Holicott retrouvé

V – Holicott retrouvé

Est-il vrai récit des Indes sans qu'on parle des singes ? Ce matin, ils ont envahi notre train. Voyageurs imprévus, ils sont entrés par toutes les fenêtres de notre compartiment et ce fut un assaut en règle de nos bagages. Heureusement ces singes sont très civilisés. Ils connaissent le signal du départ. Un coup de sifflet du chef de gare, tous avaient disparu... nous sans avoir emporté les oranges que nous gardions en provision pour la soif.

Maintenant nous sommes dans les montagnes bleues. Enchantement de la montagne sous les tropiques ! Au gré de l’ascension nous traversons tous les climats. Aux caféiers et aux hévéas ont succédé les daturas. Nous voici maintenant en zone méditerranéenne : cette forêt de mimosas blancs, intensément odorante. Montons encore, nous ne verrons plus les œillets d'Inde, évocateurs de tous nos jardins, qui bordaient la route, ni ces espèces d'héliotropes couleur de feu, et bruissent désormais les eucalyptus à la musique métallique. Un détour du chemin et n'est-ce pas la Bretagne ? Les ajoncs sont en fleurs au bord d'un ruisseau. D'épaisses vaches, comme chez nous, broutent et ruminent.

Montagnes bleues, vraies levées d'azur sous les soleil toujours aussi dur. Crêtées de lumière, écumeuses de toutes leurs floraisons, elles déferlent à l'assaut du ciel. Elles dressent leur houle pétrifiée à quoi l'érosion donne tous les dessins des vagues. L'érosion, ce mot est comme le résumé géographique de l'Inde. Paysage admirable mais paysage d'usure. Et comme malgré nous, nos pensées reviennent à la politique.
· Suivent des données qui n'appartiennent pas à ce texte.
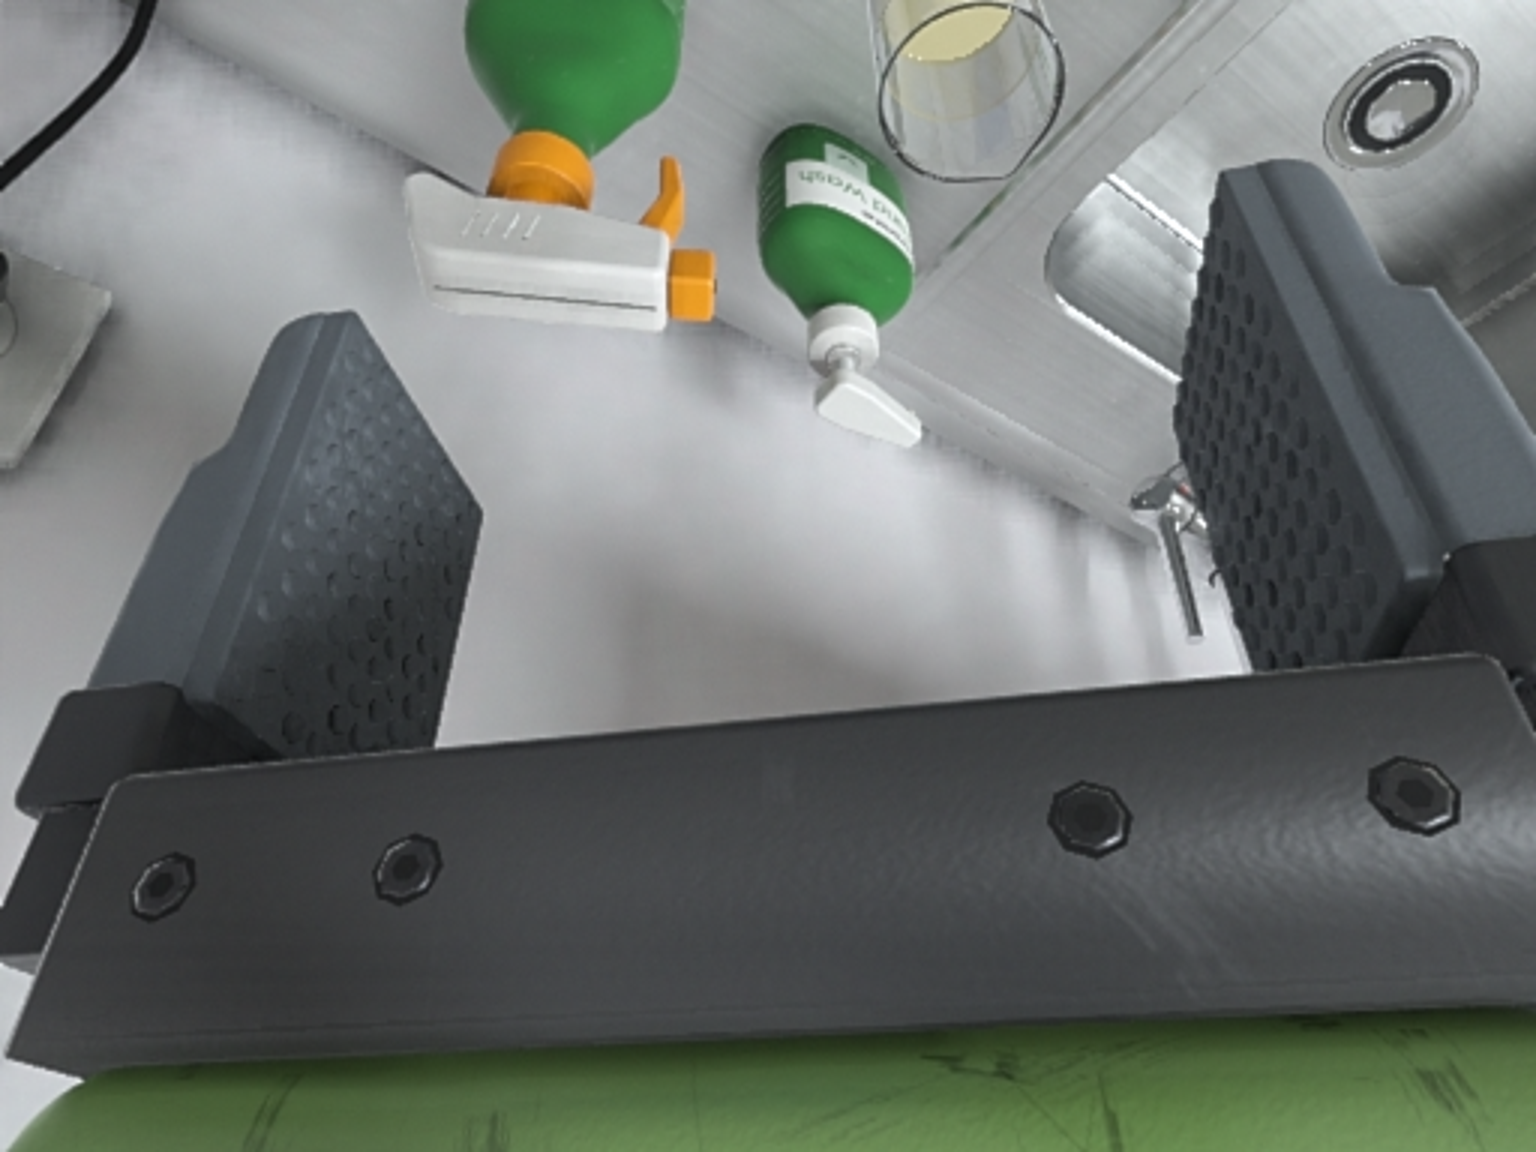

Cette érosion géologique n'est-elle pas l'image de l'Inde ? D'instinct nous considérons toute colonie émancipée comme un peuple jeune et neuf. L'Inde, au contraire, ne gît-elle pas comme écrasée sous trop de siècles ? Sa colonisation n'a-t-elle pas résulté plus de sa vétusté que de sa jeunesse ?

Ces réflexions, je me les suis déjà faites à Gingy, l'imprenable forteresse que Bussy prit avec quatre-vingts hommes. Toutes les ressources de la fortification jointes aux défenses naturelles d'un piton rocheux n'ont pas prévalu contre une attaque minime, tant était épuisé le système politique et social qu'elles prétendaient préserver.
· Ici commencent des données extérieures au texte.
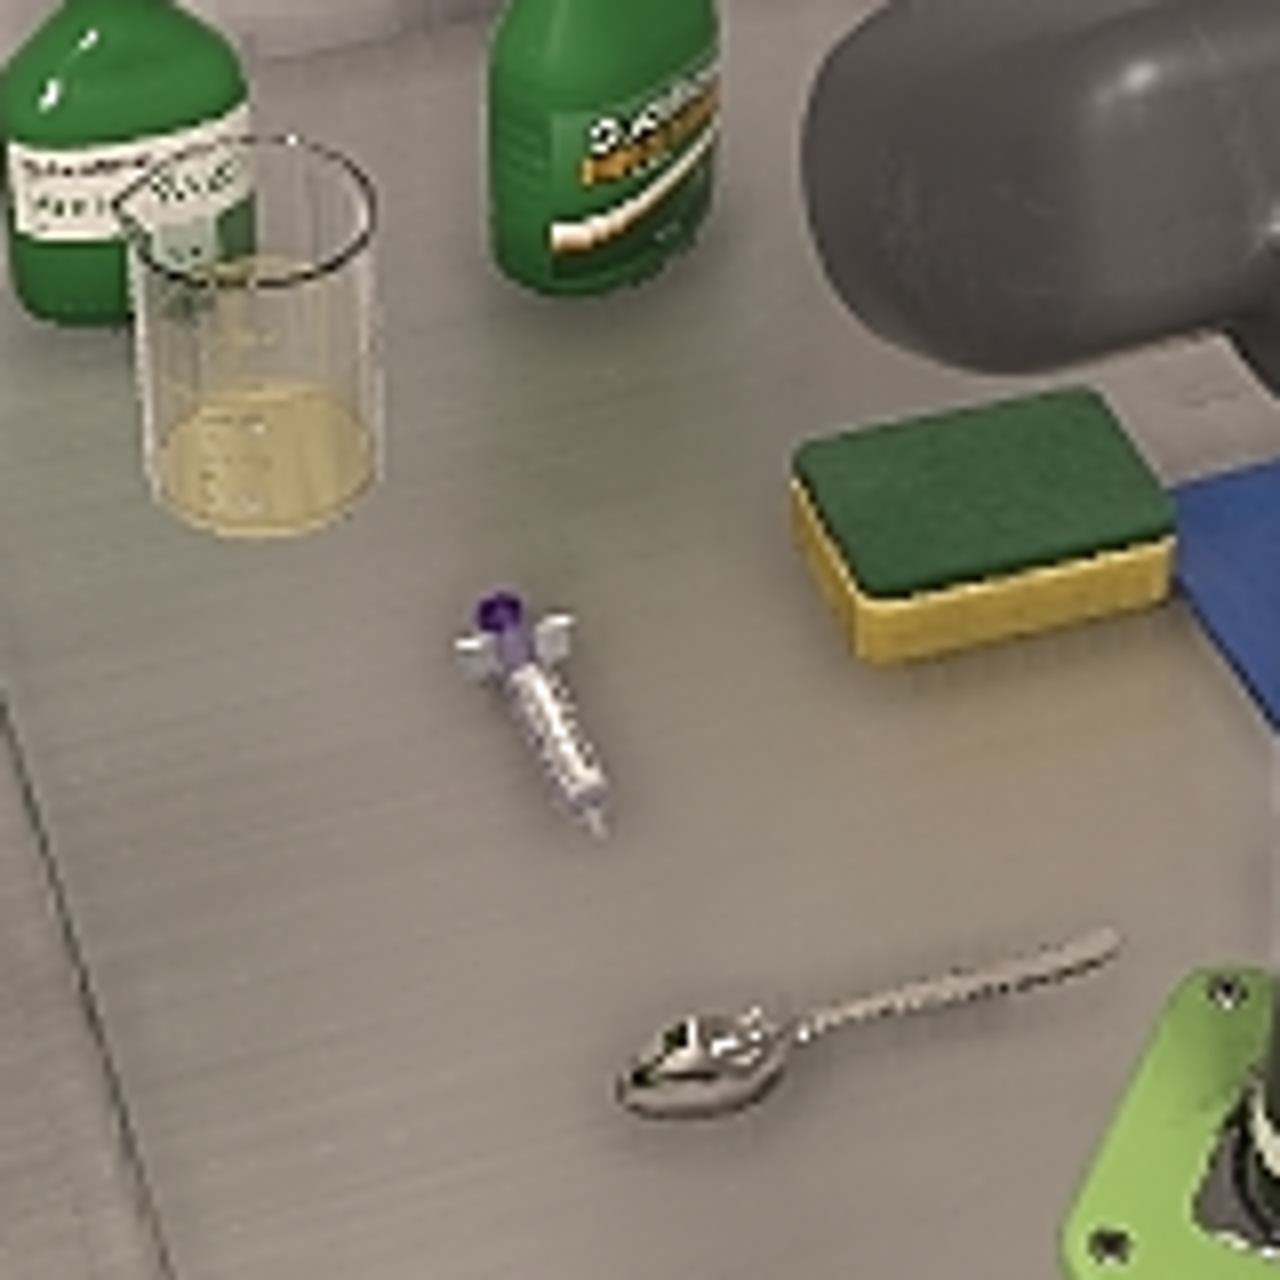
Mais nous voici sur la montagne. L'air est si vif au sortir des plaines qu'il nous étourdit un peu. Et là, dans un de ces hôtels bungalows qui transportent aux Indes comme un morceau d'atmosphère anglaise (oh ! la grille de faux charbon dans une fausse cheminée !) j'ai retrouvé Holicott.

La rencontre d'Holicott

Qu'il a vieilli le joueur de polo aux joues roses, l'ami de Francis de Croisset ! La nuit est tombée et, pour dîner seul dans cet hôtel à peu près vide, il a revêtu son smoking. Nous sommes en pays de prohibition, aussi m'emmène-t-il dans sa chambre pour boire avec lui un très britannique whisky clandestin.
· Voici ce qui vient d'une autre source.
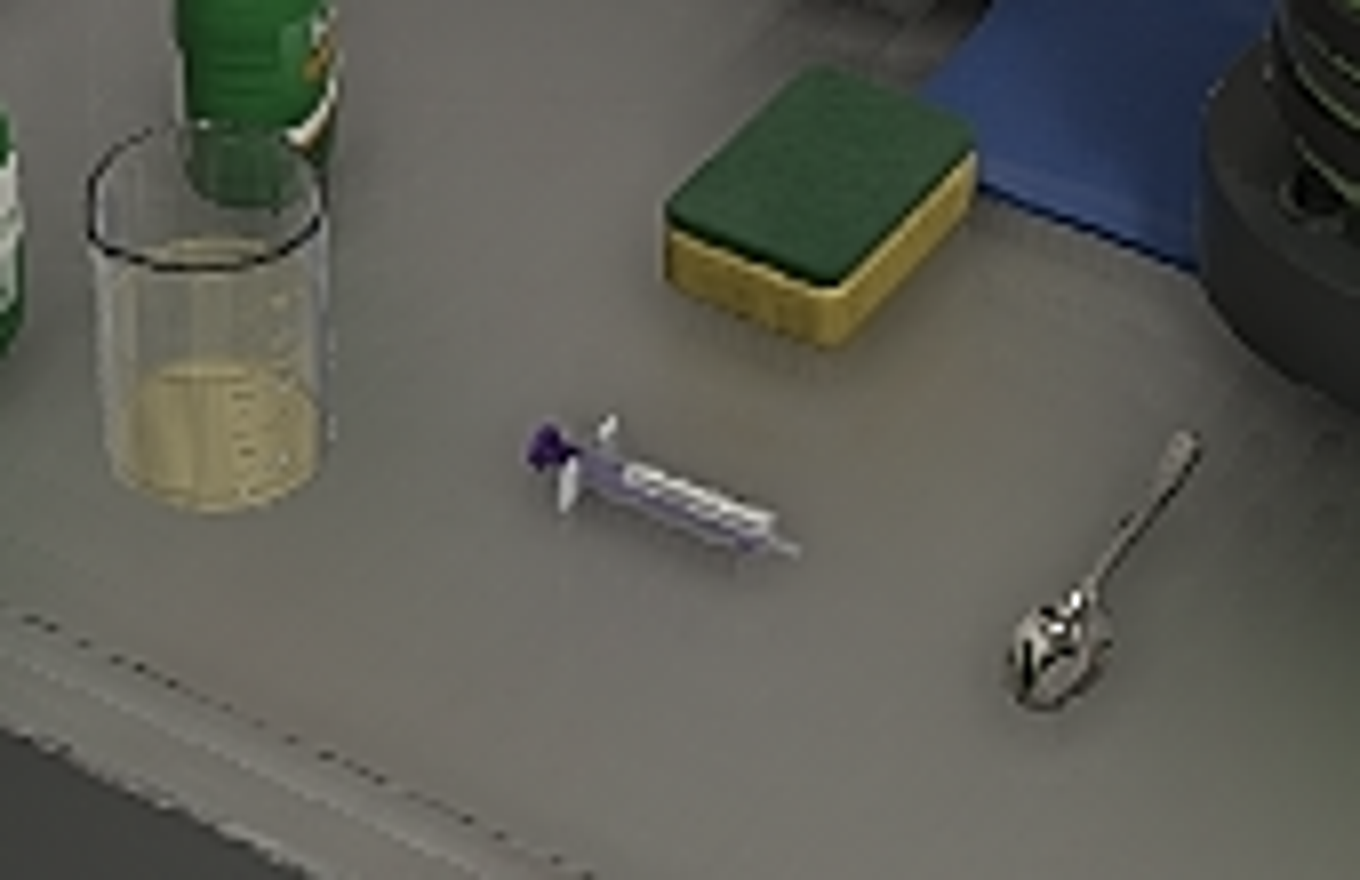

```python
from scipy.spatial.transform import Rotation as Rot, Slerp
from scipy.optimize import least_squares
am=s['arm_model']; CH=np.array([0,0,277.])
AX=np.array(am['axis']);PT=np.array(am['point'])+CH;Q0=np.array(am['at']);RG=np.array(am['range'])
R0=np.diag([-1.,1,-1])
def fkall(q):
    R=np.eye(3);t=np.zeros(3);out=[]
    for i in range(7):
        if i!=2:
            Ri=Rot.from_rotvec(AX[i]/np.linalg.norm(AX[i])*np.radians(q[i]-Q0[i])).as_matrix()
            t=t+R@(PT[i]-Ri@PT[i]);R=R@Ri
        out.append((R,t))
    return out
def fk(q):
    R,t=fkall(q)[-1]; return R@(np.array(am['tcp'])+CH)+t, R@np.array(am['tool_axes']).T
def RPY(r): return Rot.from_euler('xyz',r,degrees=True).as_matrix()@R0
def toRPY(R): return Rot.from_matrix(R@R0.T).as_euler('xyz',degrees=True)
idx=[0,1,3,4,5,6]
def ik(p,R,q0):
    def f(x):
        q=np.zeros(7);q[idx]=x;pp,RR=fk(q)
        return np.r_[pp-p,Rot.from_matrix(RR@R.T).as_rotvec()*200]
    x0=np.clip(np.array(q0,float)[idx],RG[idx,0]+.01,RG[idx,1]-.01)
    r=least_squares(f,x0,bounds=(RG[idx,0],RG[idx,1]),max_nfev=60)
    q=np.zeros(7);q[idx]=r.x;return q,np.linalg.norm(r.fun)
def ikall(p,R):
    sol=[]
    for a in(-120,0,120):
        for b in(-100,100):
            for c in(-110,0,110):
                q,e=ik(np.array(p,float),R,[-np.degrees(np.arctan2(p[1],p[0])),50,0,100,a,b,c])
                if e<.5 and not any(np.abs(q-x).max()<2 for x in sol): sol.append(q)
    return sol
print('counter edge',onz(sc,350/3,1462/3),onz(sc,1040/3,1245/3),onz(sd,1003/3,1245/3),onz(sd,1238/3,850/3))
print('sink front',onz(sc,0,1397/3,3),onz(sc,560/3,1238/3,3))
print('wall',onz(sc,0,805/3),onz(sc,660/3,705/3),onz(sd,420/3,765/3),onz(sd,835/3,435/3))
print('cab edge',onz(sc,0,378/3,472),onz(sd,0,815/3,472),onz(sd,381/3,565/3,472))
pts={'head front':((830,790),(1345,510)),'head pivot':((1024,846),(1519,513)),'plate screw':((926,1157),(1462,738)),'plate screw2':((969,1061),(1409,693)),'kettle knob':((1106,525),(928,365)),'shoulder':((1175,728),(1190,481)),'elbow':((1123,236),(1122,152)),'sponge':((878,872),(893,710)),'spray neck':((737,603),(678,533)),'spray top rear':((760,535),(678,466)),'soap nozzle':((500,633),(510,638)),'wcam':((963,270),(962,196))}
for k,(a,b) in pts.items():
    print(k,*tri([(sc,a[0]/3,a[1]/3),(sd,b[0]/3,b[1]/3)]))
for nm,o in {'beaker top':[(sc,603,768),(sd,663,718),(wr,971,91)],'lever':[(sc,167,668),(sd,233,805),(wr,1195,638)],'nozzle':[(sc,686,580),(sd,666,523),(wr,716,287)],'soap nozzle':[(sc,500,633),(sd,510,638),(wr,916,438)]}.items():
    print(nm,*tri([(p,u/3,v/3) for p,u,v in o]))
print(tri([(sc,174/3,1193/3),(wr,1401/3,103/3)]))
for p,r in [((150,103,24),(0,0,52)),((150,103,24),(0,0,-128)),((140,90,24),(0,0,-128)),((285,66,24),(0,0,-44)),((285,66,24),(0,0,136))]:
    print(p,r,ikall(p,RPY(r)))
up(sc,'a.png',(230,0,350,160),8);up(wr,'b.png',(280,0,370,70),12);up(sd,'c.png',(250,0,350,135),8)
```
Holicott n'a jamais aimé parler politique. Vous vous rappelez aussi qu'il n'a jamais douté de la supériorité de son pays. Mais là, tout seul avec moi, étranger à lui-même au point d'arpenter fiévreusement la pièce, il s'abandonne : « Nous n'aurions jamais dû quitter les Indes, me dit-il. Pourquoi sommes-nous partis ? Quelques bataillons suffisaient à nous maintenir. Qu'on ne nous parle pas d'un nationalisme indien dont vous avez constaté vous-même l'inexistence. En réalité, nous avons sacrifié l'Inde à la livre.  Nous nous sommes débarrassés d'une colonie non rentable.  Nous avons préféré reporter notre effort sur la beaucoup plus productive Afrique. Nous nous sommes bercés de l'illusion que quittant les Indes nous y resterions, qu'au moins nous y reviendrions. On ne reprend pas les Indes. À vrai dire, nous n'avons fait que creuser un grand vide au sud de l'Asie, que percer une brèche dans le système occidental. Nous n'y avons qu'une excuse : les pressions des Américains et leur stupide anticolonialisme. »

« Les Américains prétendent au communisme opposer le nationalisme. Ils oublient qu'en Asie l'émancipation coloniale crée un désordre politique, économique et social à travers quoi s’infiltre ou s'impose le communisme. »

Holicott s'est versé une nouvelle rasade de whisky. Je crains bien que, dans la nuit, il a vidé toute la bouteille.